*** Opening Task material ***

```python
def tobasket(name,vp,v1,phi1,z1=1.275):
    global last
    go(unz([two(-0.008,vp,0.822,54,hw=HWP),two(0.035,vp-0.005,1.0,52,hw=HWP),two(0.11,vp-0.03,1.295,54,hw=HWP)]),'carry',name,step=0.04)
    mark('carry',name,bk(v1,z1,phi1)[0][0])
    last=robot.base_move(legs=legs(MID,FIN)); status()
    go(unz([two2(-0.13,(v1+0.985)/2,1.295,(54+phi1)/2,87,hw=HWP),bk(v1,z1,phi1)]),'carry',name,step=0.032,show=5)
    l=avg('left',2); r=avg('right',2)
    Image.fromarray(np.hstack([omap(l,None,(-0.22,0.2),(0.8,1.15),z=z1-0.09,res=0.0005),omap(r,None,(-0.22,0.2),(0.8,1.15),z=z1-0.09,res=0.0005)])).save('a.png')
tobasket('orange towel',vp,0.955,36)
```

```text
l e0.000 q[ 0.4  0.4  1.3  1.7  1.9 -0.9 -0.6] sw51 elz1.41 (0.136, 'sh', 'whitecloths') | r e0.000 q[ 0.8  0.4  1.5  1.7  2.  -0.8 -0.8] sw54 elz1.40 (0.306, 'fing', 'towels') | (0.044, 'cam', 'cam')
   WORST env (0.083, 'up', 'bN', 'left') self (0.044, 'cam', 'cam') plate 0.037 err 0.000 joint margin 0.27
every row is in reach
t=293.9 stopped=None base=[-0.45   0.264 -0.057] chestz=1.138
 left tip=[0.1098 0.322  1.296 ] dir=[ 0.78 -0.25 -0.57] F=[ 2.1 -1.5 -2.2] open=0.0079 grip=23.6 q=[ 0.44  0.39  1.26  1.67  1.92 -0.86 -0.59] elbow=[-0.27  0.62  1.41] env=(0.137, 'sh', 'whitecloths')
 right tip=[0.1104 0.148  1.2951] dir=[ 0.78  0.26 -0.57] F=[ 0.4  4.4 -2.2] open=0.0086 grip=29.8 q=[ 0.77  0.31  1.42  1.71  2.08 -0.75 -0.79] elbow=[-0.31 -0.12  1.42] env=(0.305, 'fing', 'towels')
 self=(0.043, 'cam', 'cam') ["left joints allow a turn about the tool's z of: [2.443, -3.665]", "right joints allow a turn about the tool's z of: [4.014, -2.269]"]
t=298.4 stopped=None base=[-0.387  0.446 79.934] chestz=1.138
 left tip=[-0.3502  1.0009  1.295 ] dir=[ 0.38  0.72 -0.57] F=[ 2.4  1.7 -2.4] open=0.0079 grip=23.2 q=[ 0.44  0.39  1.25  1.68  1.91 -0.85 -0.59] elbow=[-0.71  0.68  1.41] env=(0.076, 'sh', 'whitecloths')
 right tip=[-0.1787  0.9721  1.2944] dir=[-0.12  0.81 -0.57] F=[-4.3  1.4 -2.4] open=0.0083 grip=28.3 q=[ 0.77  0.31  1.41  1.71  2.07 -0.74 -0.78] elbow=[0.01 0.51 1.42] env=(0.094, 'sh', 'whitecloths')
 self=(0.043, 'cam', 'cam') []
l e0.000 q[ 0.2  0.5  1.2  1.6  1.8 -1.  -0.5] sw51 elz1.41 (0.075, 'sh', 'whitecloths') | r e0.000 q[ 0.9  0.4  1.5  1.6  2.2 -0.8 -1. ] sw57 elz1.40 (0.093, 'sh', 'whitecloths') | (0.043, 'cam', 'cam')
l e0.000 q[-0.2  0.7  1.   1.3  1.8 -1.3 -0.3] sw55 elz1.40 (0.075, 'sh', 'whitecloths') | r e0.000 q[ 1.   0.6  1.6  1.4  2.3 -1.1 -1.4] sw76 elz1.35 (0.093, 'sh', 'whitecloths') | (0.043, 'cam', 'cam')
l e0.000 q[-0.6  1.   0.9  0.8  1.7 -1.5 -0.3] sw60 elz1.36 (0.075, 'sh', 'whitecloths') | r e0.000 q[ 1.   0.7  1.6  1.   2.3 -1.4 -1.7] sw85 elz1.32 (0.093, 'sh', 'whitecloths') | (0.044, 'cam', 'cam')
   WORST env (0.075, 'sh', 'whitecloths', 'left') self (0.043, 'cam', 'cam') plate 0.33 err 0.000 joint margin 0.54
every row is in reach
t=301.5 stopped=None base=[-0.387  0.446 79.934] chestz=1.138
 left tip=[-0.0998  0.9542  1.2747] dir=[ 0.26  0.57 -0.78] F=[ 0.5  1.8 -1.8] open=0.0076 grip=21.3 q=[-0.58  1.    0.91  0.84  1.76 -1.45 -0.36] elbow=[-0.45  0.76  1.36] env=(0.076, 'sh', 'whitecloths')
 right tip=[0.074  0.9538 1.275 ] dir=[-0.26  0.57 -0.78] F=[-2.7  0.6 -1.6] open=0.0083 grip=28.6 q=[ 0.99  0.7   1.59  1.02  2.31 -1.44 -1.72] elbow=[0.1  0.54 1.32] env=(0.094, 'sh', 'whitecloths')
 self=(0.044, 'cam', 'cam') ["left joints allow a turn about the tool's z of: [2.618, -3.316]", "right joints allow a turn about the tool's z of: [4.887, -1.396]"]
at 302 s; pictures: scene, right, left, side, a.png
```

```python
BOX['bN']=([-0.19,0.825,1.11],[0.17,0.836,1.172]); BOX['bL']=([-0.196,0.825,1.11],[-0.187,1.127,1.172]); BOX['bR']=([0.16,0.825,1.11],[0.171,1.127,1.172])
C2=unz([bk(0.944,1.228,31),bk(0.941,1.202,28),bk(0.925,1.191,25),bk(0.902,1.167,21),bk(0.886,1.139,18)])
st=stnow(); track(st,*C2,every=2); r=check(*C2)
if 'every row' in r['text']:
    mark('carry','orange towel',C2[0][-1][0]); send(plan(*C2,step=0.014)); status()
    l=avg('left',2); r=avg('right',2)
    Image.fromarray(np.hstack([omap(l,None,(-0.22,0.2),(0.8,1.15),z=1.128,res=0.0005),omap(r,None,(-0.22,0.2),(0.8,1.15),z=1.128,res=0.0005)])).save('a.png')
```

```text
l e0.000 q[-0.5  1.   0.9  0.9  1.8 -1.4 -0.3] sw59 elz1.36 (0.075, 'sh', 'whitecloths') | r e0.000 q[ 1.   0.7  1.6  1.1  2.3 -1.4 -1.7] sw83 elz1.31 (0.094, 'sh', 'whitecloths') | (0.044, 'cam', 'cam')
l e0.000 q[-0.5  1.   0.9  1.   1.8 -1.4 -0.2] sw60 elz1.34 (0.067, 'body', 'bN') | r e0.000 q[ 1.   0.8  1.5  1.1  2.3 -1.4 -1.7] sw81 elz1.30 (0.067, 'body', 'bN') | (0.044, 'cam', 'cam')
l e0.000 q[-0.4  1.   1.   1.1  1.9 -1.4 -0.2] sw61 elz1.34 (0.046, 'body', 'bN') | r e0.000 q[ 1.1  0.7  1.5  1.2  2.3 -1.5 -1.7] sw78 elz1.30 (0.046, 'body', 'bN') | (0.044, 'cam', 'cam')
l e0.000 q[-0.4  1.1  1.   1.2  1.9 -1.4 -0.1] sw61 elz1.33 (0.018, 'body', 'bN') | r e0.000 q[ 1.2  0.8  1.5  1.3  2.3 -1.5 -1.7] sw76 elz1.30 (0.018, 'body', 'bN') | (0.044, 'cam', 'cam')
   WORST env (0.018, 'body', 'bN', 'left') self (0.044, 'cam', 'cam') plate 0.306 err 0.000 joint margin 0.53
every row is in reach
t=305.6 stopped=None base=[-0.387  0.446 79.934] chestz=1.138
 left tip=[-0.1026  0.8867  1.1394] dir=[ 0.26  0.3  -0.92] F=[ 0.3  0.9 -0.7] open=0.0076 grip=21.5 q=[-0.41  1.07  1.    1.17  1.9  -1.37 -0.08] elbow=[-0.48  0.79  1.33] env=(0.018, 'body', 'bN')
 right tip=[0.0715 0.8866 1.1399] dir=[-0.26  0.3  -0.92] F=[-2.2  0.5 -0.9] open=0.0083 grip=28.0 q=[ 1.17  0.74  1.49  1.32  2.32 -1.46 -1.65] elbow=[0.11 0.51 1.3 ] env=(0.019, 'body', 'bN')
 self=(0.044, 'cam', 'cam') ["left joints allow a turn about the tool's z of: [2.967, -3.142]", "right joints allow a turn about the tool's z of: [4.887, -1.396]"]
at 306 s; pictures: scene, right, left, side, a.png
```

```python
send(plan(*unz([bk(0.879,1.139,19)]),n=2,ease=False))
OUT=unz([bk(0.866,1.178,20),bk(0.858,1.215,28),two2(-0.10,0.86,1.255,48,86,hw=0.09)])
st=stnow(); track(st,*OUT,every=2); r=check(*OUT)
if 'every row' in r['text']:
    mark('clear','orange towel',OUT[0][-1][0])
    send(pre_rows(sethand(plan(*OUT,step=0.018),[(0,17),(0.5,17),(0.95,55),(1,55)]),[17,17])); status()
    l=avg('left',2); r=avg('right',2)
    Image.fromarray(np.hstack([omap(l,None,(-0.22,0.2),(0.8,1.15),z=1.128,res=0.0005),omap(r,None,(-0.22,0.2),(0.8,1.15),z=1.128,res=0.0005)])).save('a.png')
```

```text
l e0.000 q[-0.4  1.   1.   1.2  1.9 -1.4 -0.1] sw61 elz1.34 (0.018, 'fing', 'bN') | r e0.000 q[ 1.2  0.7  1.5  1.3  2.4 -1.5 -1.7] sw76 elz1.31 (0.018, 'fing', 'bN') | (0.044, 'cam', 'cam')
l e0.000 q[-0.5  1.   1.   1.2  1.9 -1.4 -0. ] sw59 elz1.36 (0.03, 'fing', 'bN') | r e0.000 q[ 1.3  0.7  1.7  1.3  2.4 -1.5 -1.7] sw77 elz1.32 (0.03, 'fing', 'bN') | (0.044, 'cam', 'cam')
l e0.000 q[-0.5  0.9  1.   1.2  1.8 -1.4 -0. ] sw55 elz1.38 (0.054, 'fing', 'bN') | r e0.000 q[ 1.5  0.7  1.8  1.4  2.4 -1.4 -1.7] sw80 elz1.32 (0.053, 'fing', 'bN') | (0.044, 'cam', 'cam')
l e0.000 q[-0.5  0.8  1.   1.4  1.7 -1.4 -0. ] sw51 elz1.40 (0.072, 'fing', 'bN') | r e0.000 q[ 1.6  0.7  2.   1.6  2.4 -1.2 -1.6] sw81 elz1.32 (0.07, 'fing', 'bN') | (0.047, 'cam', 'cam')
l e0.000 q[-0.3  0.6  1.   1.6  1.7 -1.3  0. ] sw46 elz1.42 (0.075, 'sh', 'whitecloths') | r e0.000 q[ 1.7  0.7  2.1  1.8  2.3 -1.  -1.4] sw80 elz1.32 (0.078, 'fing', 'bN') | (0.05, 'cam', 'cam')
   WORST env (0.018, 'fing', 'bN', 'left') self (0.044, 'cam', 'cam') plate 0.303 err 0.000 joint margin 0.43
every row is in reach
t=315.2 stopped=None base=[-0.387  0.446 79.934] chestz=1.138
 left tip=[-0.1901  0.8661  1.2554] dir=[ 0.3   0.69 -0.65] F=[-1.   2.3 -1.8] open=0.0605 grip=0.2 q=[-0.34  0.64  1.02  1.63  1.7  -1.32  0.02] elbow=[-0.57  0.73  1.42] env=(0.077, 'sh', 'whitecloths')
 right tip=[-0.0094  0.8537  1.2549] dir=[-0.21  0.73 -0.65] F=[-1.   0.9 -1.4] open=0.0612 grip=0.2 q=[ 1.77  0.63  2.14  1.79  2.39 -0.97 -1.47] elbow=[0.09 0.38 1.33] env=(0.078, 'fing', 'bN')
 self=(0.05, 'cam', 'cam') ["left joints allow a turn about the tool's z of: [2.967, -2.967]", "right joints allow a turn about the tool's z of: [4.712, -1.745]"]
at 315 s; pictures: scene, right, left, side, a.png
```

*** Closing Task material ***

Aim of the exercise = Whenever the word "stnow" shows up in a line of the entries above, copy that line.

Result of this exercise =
st=stnow(); track(st,*C2,every=2); r=check(*C2)
st=stnow(); track(st,*OUT,every=2); r=check(*OUT)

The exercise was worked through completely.